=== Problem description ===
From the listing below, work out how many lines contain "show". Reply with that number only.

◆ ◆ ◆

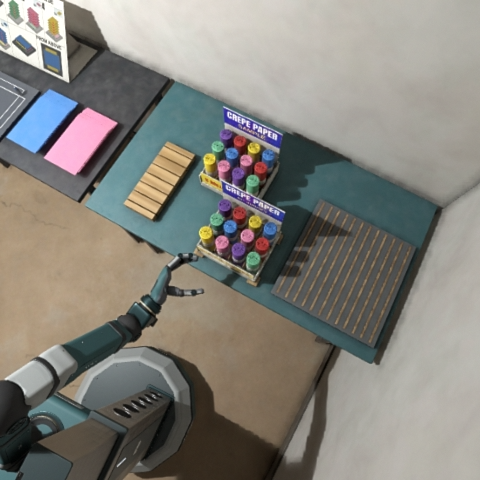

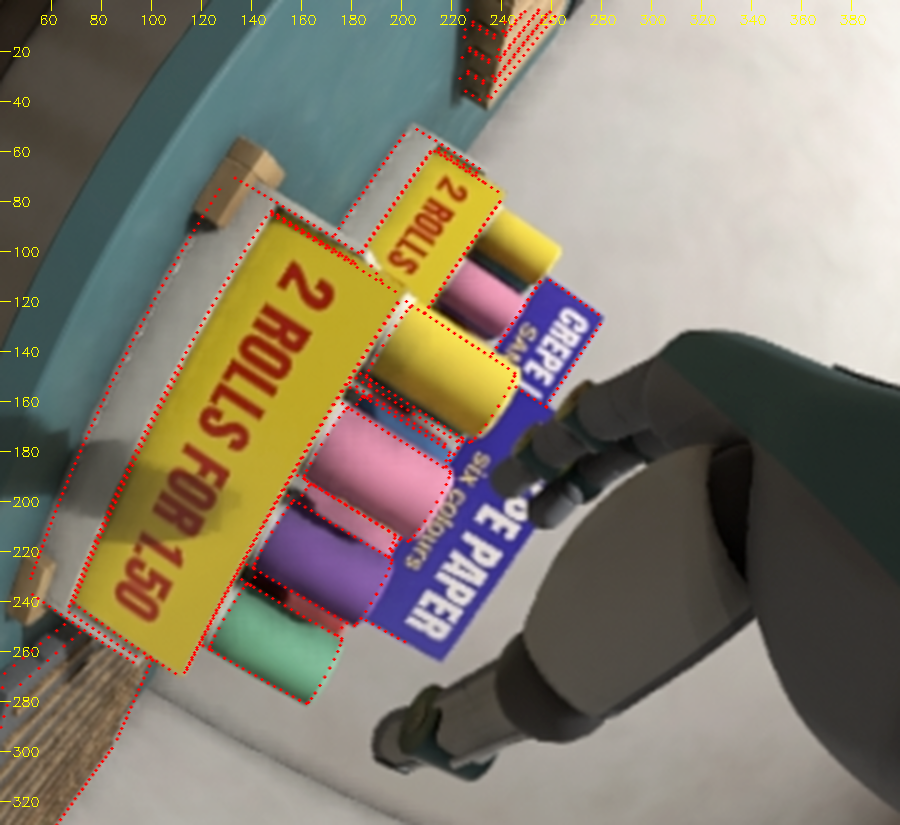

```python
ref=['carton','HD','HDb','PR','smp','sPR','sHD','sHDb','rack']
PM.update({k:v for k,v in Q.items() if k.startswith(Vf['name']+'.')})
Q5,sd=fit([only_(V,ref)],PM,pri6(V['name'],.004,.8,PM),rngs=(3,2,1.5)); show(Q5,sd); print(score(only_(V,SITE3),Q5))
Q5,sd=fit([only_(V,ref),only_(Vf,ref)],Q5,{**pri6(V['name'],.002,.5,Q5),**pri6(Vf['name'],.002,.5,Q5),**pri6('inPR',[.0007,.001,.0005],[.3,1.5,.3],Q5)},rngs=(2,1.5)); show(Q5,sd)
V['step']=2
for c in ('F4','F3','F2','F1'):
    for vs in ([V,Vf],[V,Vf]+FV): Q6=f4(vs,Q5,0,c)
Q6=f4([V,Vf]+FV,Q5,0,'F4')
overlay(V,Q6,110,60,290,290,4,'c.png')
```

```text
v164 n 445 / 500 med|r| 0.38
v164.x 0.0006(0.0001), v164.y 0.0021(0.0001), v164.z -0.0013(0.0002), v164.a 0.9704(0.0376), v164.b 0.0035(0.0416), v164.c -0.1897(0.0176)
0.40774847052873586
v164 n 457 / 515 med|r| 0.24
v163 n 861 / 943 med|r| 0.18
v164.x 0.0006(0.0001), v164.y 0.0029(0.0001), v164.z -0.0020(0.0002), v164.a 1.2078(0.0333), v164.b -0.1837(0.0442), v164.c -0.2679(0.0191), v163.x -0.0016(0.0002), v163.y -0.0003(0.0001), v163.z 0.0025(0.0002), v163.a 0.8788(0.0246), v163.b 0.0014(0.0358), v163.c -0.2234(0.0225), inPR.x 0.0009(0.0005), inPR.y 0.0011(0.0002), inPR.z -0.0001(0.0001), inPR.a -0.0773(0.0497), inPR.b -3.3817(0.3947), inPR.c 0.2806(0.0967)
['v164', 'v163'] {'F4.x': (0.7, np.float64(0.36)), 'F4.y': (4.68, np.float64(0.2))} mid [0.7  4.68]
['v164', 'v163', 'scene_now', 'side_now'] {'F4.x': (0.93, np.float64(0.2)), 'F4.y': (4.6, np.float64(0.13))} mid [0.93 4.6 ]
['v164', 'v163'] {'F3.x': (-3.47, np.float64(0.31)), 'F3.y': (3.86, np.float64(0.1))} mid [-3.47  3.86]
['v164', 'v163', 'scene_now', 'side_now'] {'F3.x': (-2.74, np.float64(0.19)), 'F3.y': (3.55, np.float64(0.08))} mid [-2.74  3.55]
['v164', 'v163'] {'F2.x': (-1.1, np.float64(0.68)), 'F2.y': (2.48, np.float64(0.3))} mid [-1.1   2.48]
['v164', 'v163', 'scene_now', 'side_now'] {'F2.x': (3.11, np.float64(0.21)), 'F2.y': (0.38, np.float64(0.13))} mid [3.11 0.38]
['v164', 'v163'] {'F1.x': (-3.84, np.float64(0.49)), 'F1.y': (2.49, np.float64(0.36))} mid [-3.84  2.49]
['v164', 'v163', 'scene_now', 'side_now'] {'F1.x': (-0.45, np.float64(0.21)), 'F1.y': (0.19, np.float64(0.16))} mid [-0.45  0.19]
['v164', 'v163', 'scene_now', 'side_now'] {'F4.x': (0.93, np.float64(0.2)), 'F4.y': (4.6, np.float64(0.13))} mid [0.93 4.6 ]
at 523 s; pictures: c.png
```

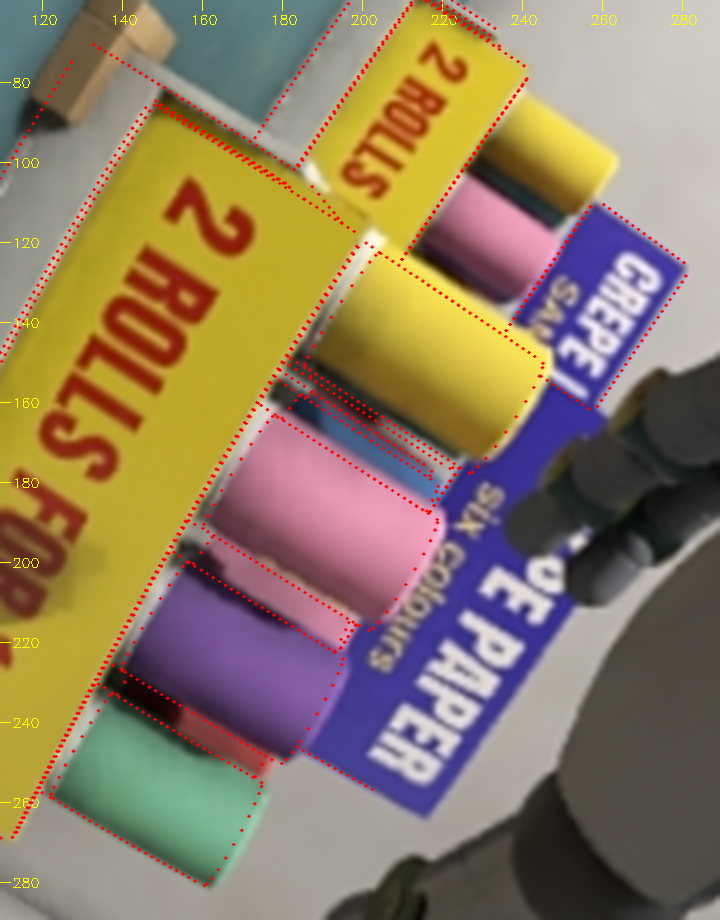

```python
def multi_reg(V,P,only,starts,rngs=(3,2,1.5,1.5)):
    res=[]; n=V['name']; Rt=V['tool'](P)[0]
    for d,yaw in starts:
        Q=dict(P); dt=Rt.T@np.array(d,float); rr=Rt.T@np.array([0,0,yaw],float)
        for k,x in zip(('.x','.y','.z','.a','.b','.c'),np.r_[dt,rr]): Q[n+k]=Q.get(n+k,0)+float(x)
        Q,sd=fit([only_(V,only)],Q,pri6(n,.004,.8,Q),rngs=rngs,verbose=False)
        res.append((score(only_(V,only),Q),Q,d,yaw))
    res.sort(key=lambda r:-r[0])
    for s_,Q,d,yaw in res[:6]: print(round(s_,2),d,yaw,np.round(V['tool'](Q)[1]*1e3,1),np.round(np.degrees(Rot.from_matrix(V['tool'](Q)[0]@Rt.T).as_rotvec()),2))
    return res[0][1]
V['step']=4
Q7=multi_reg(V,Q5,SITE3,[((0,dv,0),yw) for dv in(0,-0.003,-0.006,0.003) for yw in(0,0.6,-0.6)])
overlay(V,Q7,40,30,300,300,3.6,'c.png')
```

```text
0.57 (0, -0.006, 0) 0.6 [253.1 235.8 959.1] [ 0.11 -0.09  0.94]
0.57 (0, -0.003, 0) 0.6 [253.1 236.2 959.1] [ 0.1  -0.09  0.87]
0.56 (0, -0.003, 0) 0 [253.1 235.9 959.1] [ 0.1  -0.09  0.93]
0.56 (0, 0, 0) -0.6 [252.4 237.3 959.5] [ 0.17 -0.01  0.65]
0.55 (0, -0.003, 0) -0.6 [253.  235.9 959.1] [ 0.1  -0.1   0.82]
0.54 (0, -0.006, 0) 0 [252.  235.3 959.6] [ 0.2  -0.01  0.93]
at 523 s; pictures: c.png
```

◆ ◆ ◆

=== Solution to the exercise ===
2